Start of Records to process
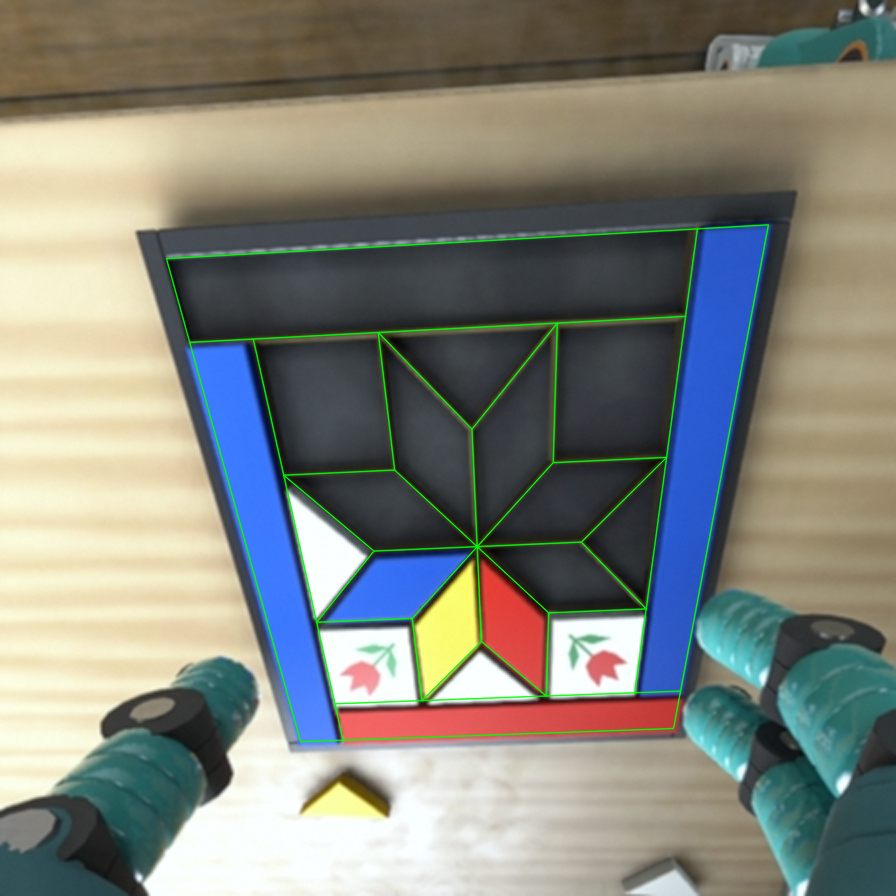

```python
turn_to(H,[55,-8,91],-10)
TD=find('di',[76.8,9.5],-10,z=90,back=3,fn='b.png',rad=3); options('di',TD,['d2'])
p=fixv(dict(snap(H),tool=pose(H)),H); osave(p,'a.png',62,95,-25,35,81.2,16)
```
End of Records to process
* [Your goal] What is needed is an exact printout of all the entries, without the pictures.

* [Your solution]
```python
turn_to(H,[55,-8,91],-10)
TD=find('di',[76.8,9.5],-10,z=90,back=3,fn='b.png',rad=3); options('di',TD,['d2'])
p=fixv(dict(snap(H),tool=pose(H)),H); osave(p,'a.png',62,95,-25,35,81.2,16)
```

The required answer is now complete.